Fasten your attention to the subject of your sins. You cannot look at your sins long and thoroughly and see how bad they are, without feeling, and feeling deeply. Experience fully proves the benefit of going over our history in this way. Set yourself to the work now; resolve that you never will stop till you find you can pray. You never will have the Spirit of God dwelling in you till you have unraveled this whole mystery of iniquity, and spread out your sins before God. Let there be this deep work of repentance and full confession, this breaking down before God, and you will have as much of the spirit of prayer as your body can bear up under.
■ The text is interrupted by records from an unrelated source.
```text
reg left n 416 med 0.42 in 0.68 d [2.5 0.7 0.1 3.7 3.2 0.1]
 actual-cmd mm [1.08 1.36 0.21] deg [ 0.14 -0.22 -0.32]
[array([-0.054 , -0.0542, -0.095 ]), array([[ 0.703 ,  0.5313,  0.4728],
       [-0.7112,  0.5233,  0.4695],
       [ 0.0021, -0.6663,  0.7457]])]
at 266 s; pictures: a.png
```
The reason why so few Christians know anything about the spirit of prayer is because they never would take the pains to examine themselves properly, and so never knew what it was to have their hearts all broken up in this way.

You see I have only begun to lay open this subject. I want to lay it out before you, in the course of these lectures, so that if you will begin and go on to do as I say, the results will be just as certain as they are when a farmer breaks up a fallow field, and mellows it, and sows his grain. It will be so, if you will only begin in this way and hold it on till all your hardened and callous hearts break up.

REMARKS.

1. It will do no good to preach to you while your hearts are in this hardened, and waste, and fallow state. The farmer might just as well sow his grain on the rock. It will bring forth no fruit. This is the reason why there are so many fruitless professors in the Church, and why there is so much outside machinery and so little deep-toned feeling. Look at the Sabbath-school, for instance, and see how much machinery there is and how little of the power of godliness. If you go on in this way the Word of God will continue to harden you, and you will grow worse and worse, just as the rain and snow on an old fallow field make the turf thicker and the clods stronger.

2. See why so much preaching is wasted, and worse than wasted. It is because the Church will not break up their fallow ground. A preacher may wear out his life, and do very little good, while there are so many "stony-ground" hearers, who have never had their fallow ground broken up. They are only half converted, and their religion is rather a change of opinion than a change of the feeling of their hearts. There is mechanical religion enough but very little that looks like deep heart-work.

3. Professors of religion should never satisfy themselves, or expect a revival, just by starting out of their slumbers, and blustering about, and talking to sinners. They must get their fallow ground broken up. It is utterly unphilosophical to think of getting engaged in religion in this way.

If your fallow ground is broken up, then the way to get more feeling is to go out and see sinners on the road to hell, and talk to them, and guide inquiring souls, and you will get more feeling. You may get into an excitement without this breaking up; you may show a kind of zeal, but it will not last long, and it will not take hold of sinners, unless your hearts are broken up. The reason is, that you go about it mechanically, and have not broken up your fallow ground.

4. And now, finally, will you break up your fallow ground? Will you enter upon the course now pointed out and persevere till you are thoroughly awake? If you fail here, if you do not do this, and get prepared, you can go no farther with me. I have gone with you as far as it is of any use to go until your fallow ground is broken up. Now, you must make thorough work upon this point, or all I have further to say will do you little good.

Nay, it will only harden, and make you worse. If, when next Lecture-night arrives it finds you with unbroken hearts, you need not expect to be benefitted by what I shall say. If you do not set about this work immediately I shall take it for granted that you do not mean to be revived, that you have forsaken your minister, and mean to let him go up to battle alone. If you do not do this, I charge you with having forsaken Christ, with refusing to repent and do your first works. But if you will be prepared to enter upon the work, I propose, God willing, in the next Lecture, to lead you into the work of saving sinners.